Un collègue masculin devient tout rouge en nous annonçant le troisième accouchement de sa femme. Une autre fois, ils sont tous outrés le jour où un enfant de sept ans apporte des préservatifs pour faire des ballons ! Comment, dans leurs classes, accueillent-ils les questions des enfants sur l’origine de la vie, sur l’amour ? Il est vrai que ces derniers sont de fins psychologues et que, bien souvent, ils savent intuitivement à qui l’on peut ou ne peut pas poser ces questions. Ainsi, le jour où, en sortant de classe, les élèves m’ont raconté qu’ils avaient vu “ ‘deux chiens accrochés ensemble par un bout de tuyau ’”, je les ai incités à en parler avec ma collègue je partais en stage mais ils n’en ont rien fait.

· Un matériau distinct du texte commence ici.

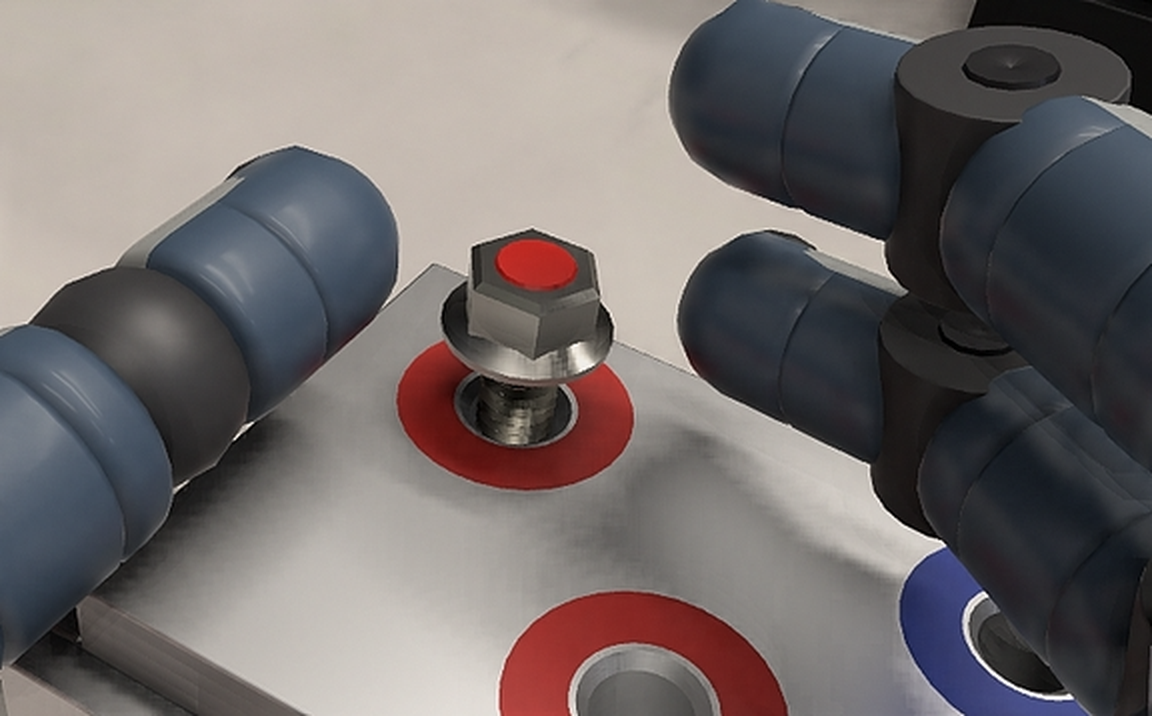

Ces petits faits montrent que les attitudes de l’éducateur à l’égard de la sexualité en général et de la sienne en particulier ne sont pas toujours très claires. Xavier Thévenot écrit à ce sujet :

‘“ Devenir humain, c’est donc, entre autres, reconnaître qu’il n’existe pas d’affectivité asexuée. C’est accepter que le désir humain ne puisse s’épanouir que s’il accepte la dimension masculine ou féminine dominante qui est la sienne. (...) Rien ne doit donner à croire que les sentiments entre un ou une jeune et la personne qui l’éduque peuvent être hors sexe, même (et peut-être surtout) s’ils sont hors expression génitale. 145” ’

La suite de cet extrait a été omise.